From Tucson I drove west, out of the Sonoran Desert and into the Mojave, the smallest desert in the West, and then south to Anza-Borrego, two hours east of San Diego. There was a time, back in the mid- to late-90s, when Anza-Borrego was considered the new secret desert hideaway in California, during a time when Palm Springs was on the outs and nobody went to Death Valley anymore. In a period of about five years—from 1996 to, say, 2001—I was asked by a number of publications, including National Geographic, Los Angeles Magazine, Sunset, Westways, and the Los Angeles Times magazine, to write about this hot (literally) new getaway. And I’d always stay at La Casa del Zorro, partially because there weren’t a lot of options but also because I liked the desert glamour of the place.

It was relatively small (44 poolside rooms and 19 one-to-four bedroom casitas) and quiet and had a certain desert elegance to it (which was reflected in four-star, four-diamond rankings). Some very memorable things happened to me while staying at La Casa del Zorro. Some I wrote about; some I did not.

I had not stayed at the resort for ten years so I when I got in to Borrego Springs late yesterday afternoon, I was anxious to go out and see how the ol’ gal was doing.

Not very well, I’m afraid.

The entrance was blocked off by a chain-link fence with a No Trespassing sign hanging on it. Seems in the intervening decade La Casa had died.

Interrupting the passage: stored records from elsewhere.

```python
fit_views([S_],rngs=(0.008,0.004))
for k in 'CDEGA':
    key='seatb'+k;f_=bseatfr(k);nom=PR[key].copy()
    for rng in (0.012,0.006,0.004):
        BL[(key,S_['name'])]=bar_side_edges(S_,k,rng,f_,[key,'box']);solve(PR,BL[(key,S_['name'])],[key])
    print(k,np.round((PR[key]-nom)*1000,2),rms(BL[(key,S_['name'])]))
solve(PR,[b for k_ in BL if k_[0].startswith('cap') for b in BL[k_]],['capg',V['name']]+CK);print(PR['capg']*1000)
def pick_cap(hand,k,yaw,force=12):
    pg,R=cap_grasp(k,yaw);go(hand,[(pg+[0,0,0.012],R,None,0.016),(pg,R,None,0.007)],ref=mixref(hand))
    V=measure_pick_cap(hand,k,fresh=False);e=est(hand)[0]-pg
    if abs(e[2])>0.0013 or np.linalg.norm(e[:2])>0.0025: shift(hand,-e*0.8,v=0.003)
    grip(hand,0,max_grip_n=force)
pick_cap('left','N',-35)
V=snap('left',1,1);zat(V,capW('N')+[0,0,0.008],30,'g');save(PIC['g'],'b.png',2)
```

Back at my hotel, the classic Palms at Indian Head, I had a beer at their restaurant, the Krazy Coyote, and asked the bartender what the hell had happened to La Casa del Zorro. Seems I’d missed a lot since I was last there. About four or five years ago, the Copley family, which had bought the resort (then unimaginably called The Desert Lodge) in 1960, sold the troubled property for something like $2.5 million to a developer who owned a golf course with upscale homes on it just down the road. He renamed it Borrego Springs Ranch.

The guy put another $7 million into the property in a major renovation effort. Bad timing. The economy tanked and the resort was closed in January 2010. And it’s been closed ever since. Supposedly the whole 38-acre resort, including the freshly renovated rooms, many of which were never opened after the renovation, is on the market for $3.3 million, which seems like a bargain to me. If I was a Gordon Gecko-type I’d buy it in a heartbeat. Not to restore it as a resort but just to use as an incredibly secluded desert hideaway. A place where I could float alone in the resort pool late at night, watching falling stars streak across the inky sky.